どの時間帯でもいいから、「1日30分の背筋運動」は、自分にはどうしても必要である。

足先のしびれはかなり治まったが、手のしびれはまだ治まってはいない。しかしこの症状のおかげで、それまで思いもしなかった「背筋運動」というストレッチを習慣化(まだ2ヶ月半ほどだが)することができた。


背筋運動は難しい動作はなく、器具もいらないし、おもしろみもない。

おもしろみはないが、楽しく繰り返すことができている。

それはなぜなのか。

身体の動きが以前よりスムーズになっていると感じるから。

1日パスすれば健康寿命が1日短くなると感じる。


今日は風呂に早く入り、8時50分頃から9時30分頃までした。背筋運動だけでなく、腕立て伏せ5度×4回=20回と、ジムボールに背中をのせ、へそを上げるようにして、足と頭は畳につける。この姿勢が農作業とは逆で、5分ほどそうしていると、体がリラックスして背中が伸びるように感じる。
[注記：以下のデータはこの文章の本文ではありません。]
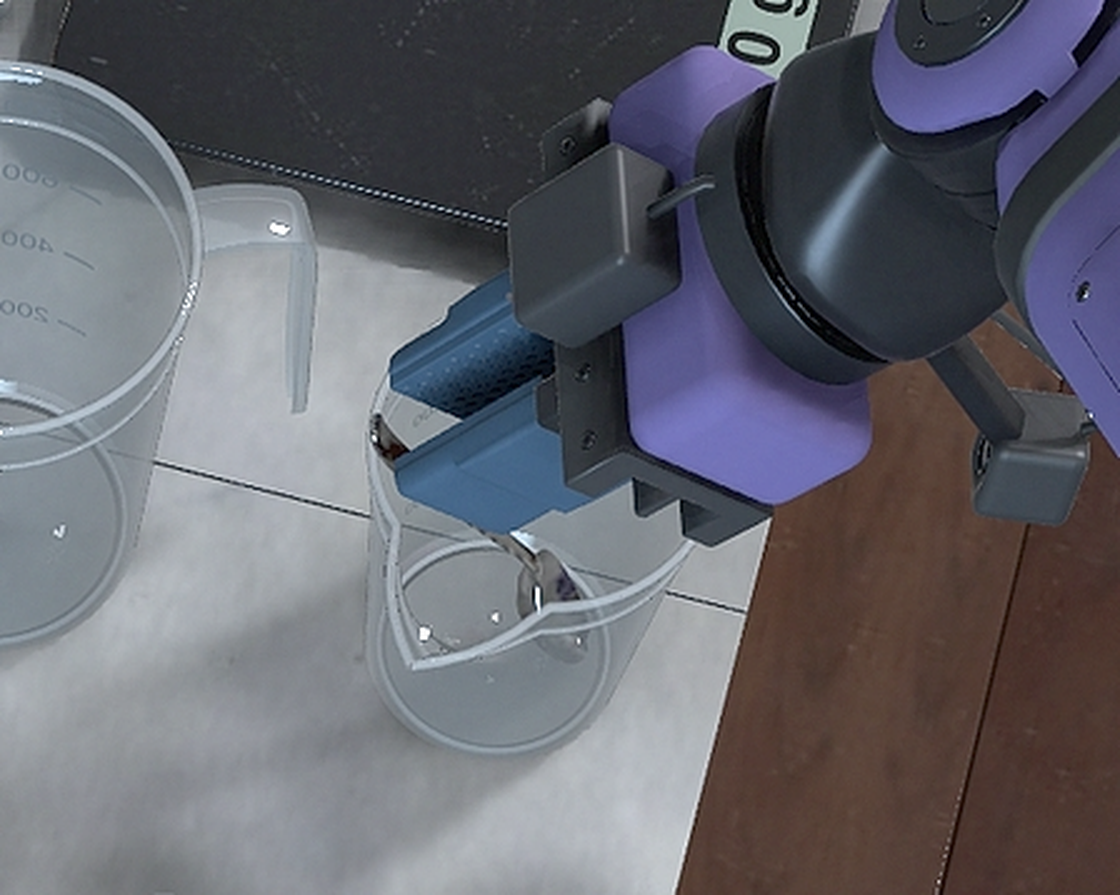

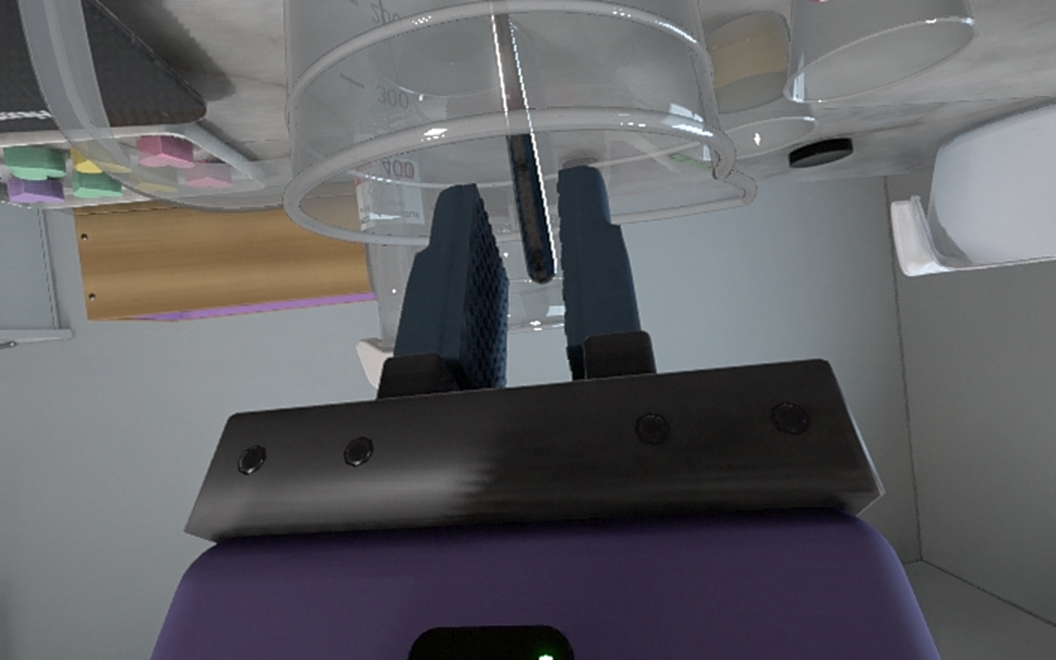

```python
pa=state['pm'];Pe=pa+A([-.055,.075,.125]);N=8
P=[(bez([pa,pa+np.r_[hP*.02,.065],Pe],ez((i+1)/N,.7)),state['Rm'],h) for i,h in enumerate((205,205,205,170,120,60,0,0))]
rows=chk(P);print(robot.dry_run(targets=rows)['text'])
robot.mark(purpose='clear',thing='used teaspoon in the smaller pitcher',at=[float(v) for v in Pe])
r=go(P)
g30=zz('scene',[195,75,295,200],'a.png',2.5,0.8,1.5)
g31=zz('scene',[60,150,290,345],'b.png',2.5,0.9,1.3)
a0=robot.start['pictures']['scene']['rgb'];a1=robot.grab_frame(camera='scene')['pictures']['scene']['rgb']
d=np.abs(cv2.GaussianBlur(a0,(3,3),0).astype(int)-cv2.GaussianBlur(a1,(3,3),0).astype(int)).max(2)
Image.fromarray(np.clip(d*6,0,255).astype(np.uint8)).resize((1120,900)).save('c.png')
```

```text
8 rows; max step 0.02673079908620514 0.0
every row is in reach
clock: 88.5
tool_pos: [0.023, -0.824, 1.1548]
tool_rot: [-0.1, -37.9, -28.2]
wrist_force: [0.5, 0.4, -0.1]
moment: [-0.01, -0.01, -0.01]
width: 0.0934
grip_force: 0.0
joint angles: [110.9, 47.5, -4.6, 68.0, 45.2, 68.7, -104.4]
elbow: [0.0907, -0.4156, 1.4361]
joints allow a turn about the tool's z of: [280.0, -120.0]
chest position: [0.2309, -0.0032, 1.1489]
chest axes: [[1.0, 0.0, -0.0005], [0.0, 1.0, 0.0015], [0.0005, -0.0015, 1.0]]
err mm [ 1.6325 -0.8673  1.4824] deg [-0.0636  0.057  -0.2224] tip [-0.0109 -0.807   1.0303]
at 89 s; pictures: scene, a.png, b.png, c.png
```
ジムボール(フィットネスボール)は直径が55センチと65センチの2種類あり、どちらも千円前後でホームセンター等に売っている。ジムボールはもっぱらこの姿勢のためだけに利用している。


夜中に何回も目が覚めたら困るので、昨晩は背筋運動と腕立て伏せは止め、「ジムボールに背中のせ」だけをして寝たら、いつもよりよく眠れた。

強いストレッチは寝る2時間ほど前に終わらせたい。


還暦を過ぎたら、自分に合うストレッチ法を見つけて、1日30分、毎日続ける必要に迫られる。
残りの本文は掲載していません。